Transformation of Standardized Clinical Models based on OWL technologies: from CEM to OpenEHR archetypes
(Paper submitted to Special Focus Issue on Biomedical Data Standards @ Journal of the American Medical Informatics Association )
Mari Carmen Legaz-García1*, Cui Tao2, Marcos Menárguez-Tortosa1, Jesualdo Tomás Fernández-Breis1, Christopher G. Chute3
- Departamento de Informática y Sistemas, Universidad de Murcia, IMIB-Arrixaca, 30100,
- School of Biomedical Informatics, University of Texas Health Science Center at Houston, Houston, TX
- Department of Health Science Research, Mayo Clinic, Rochester, MN
* Correspondence author
Mari Carmen Legaz-García, Departamento de Informática y Sistemas, Universidad de Murcia, 30100,
phone: +34 868 88 8787
fax: +34 868 88 41 51
The semantic interoperability of Electronic Healthcare Records (EHR) systems is a major challenge in the medical informatics area. International initiatives pursue the use of semantically interoperable clinical models and ontologies have been frequently used in semantic interoperability efforts. The objective of this paper is to propose a generic, ontology-based, flexible approach for supporting the automatic transformation of clinical models, which is illustrated for the transformation of Clinical Element Models (CEM) into openEHR archetypes.

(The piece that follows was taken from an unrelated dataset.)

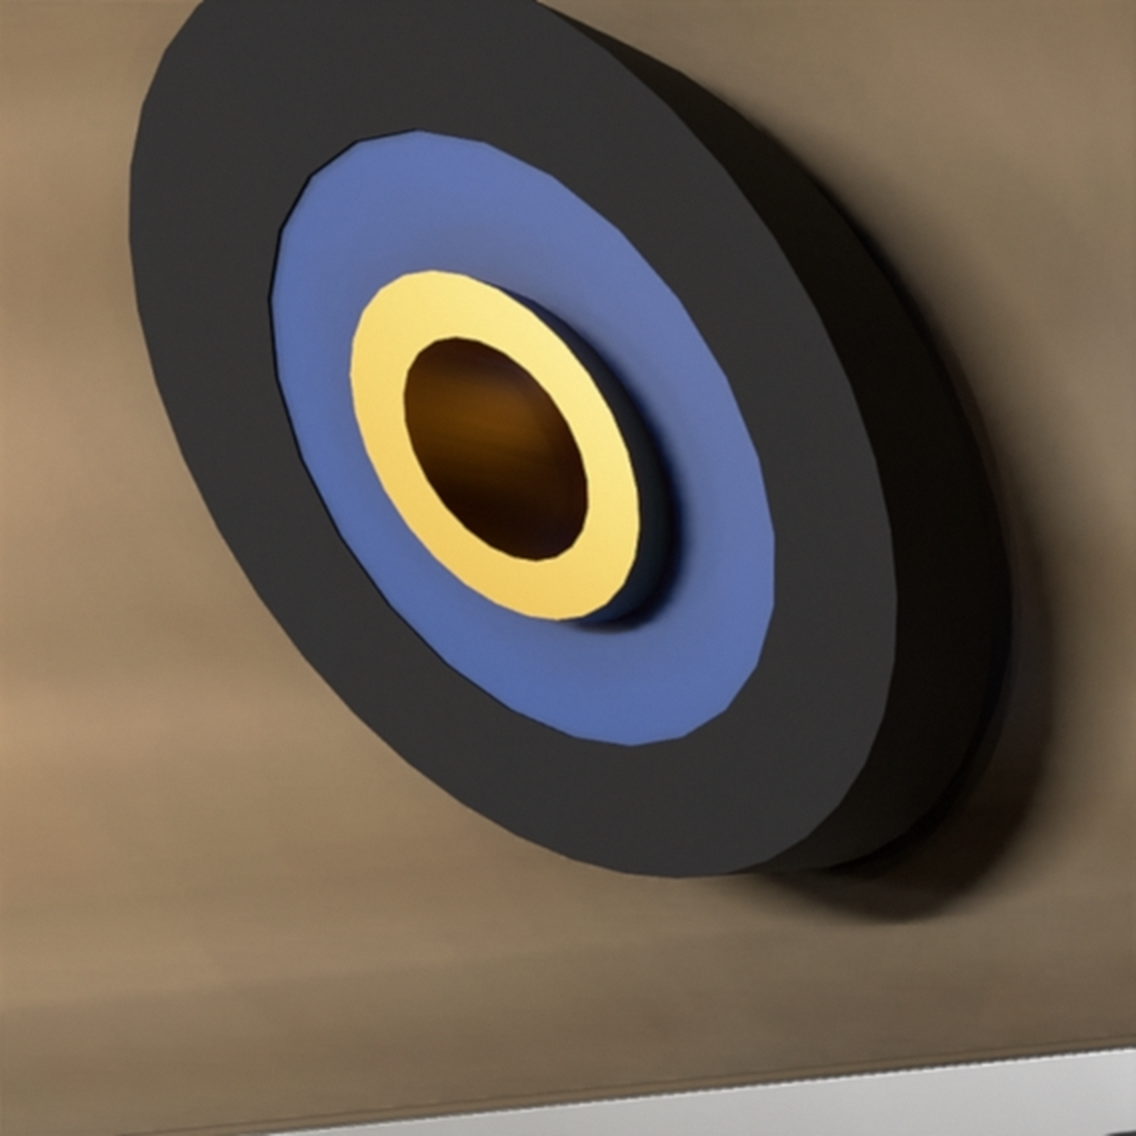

Our transformation method exploits the fact that the information models of the most relevant EHR specifications are available in the Web Ontology Language (OWL). The transformation approach is based on defining mappings between those ontological structures. We propose how CEM entities can be transformed into openEHR by using transformation templates and OWL as common representation formalism. The transformation architecture exploits the reasoning and inferencing capabilities of OWL technologies.
We have obtained a generic, flexible approach for the transformation of clinical models, implemented for the unidirectional transformation from CEM to openEHR, a series of reusable transformation templates, a proof-of-concept implementation, and a set of openEHR archetypes that validate the methodological approach.
We have been able to transform CEM into archetypes in an automatic, flexible, reusable transformation approach which could be extended to other clinical model specifications. We exploit the potential of OWL technologies for supporting the transformation process. We believe that our approach could be useful for international efforts in the area of semantic interoperability of EHR systems.